For blog posts and marketing content, it is not legally required in most jurisdictions (as of 2026), but transparency builds trust. At RAXXO Studios, we are open about AI-assisted production. The EU AI Act requires disclosure for certain commercial AI content, so check regulations in your market.

Are some AI models better at avoiding these tells?

Claude tends to produce less formulaic output than GPT for long-form content, but all models have tells. The difference is in degree, not in kind. No model produces text that is indistinguishable from human writing without editing. The solution is always the same: generate, then edit.

Will AI writing get better at sounding human?

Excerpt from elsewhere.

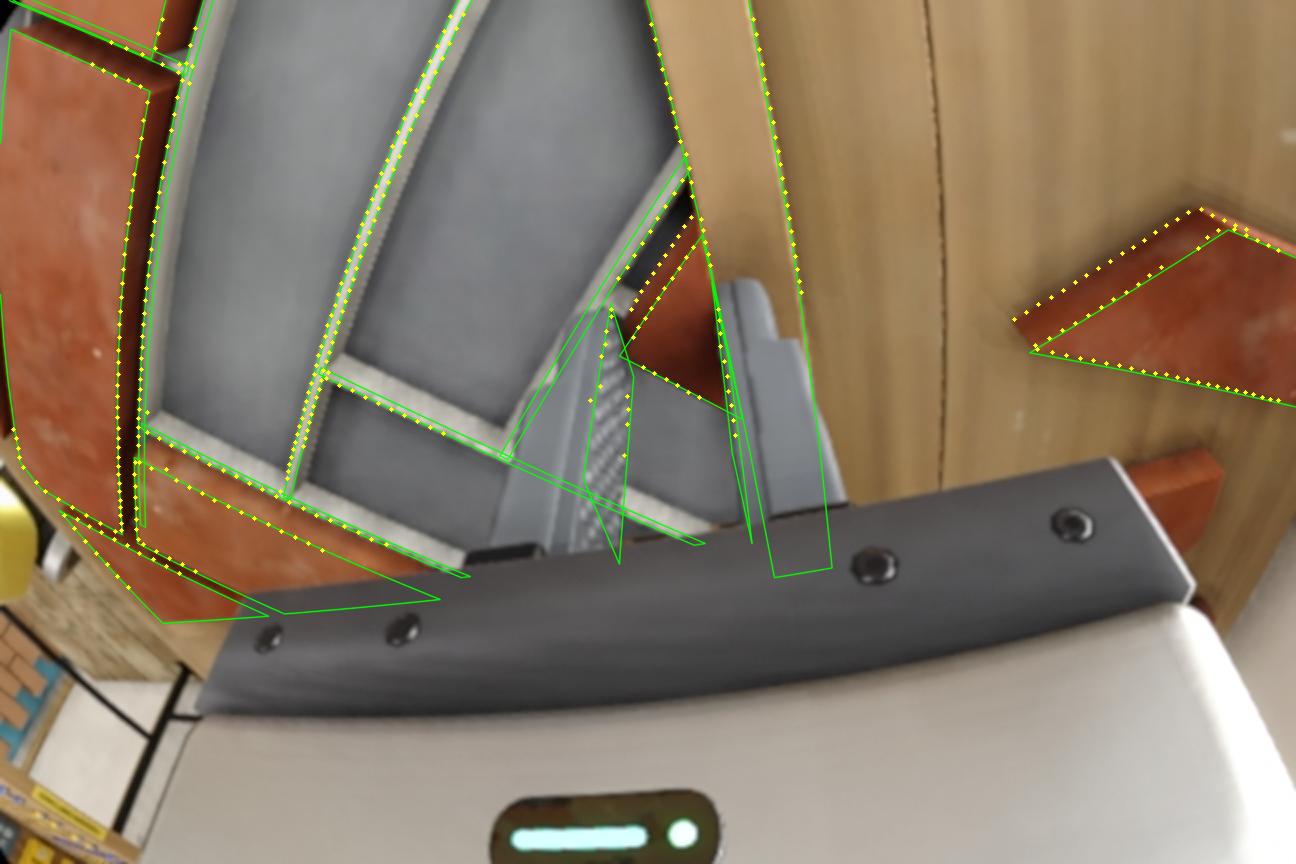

Yes, gradually. Each model generation reduces some tells while potentially introducing new ones. But the fundamental dynamic will persist: AI writes from statistical patterns, humans write from experience and perspective. The gap narrows but does not close because "sounding human" is a moving target defined by human expectations.

What is the single most impactful edit to make AI content sound human?

Add a specific personal experience or data point that the AI could not have generated. "I tested this on 3 client projects and it failed twice" is something AI will never write on its own. Personal specificity is the strongest signal of human authorship.